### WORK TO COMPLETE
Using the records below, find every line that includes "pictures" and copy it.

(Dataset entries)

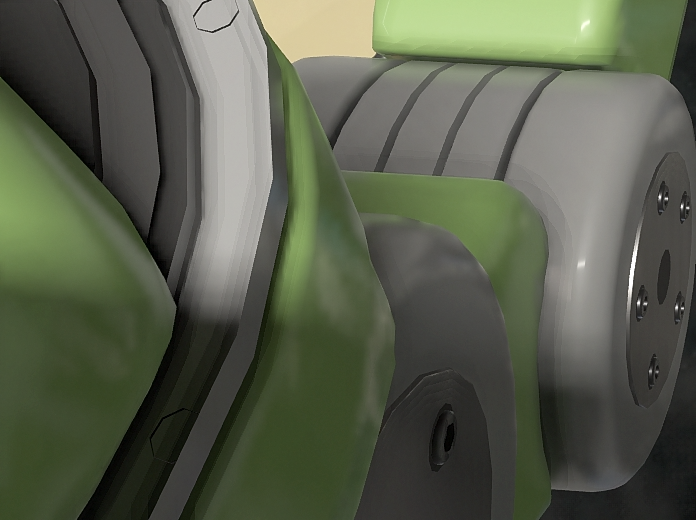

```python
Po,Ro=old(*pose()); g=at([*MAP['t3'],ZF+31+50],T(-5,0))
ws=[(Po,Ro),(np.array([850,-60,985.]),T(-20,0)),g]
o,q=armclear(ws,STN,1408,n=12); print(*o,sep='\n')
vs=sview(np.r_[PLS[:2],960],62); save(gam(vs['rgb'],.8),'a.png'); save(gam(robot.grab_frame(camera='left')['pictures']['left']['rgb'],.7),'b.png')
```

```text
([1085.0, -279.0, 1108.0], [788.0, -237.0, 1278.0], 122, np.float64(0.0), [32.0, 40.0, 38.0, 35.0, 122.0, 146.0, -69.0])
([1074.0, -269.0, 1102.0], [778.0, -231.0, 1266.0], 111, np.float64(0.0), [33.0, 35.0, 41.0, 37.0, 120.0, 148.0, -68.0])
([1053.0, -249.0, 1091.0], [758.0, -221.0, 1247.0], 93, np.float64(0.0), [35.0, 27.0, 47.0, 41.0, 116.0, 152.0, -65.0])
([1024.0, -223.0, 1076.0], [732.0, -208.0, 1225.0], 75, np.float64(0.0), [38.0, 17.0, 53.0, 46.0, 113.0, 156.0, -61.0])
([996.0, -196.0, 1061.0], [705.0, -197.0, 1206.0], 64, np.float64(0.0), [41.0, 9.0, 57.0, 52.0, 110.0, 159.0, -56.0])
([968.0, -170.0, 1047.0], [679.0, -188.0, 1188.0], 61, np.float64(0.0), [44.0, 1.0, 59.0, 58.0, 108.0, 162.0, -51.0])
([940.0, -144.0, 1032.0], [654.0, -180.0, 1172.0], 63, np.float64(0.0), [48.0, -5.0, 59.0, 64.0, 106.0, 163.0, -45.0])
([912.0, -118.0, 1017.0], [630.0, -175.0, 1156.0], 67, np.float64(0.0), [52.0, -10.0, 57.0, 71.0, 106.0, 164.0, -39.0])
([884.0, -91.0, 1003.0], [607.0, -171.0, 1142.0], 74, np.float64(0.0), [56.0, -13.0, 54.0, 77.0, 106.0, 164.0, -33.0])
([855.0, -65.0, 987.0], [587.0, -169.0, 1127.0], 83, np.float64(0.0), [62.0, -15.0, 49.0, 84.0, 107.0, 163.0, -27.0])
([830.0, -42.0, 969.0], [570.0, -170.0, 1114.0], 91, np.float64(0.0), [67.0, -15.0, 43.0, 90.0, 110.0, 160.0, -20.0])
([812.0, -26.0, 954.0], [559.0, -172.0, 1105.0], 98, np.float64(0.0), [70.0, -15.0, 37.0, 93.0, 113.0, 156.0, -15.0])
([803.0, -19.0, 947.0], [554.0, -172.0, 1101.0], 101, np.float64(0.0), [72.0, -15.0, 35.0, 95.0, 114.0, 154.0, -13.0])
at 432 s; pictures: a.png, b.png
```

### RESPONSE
vs=sview(np.r_[PLS[:2],960],62); save(gam(vs['rgb'],.8),'a.png'); save(gam(robot.grab_frame(camera='left')['pictures']['left']['rgb'],.7),'b.png')
at 432 s; pictures: a.png, b.png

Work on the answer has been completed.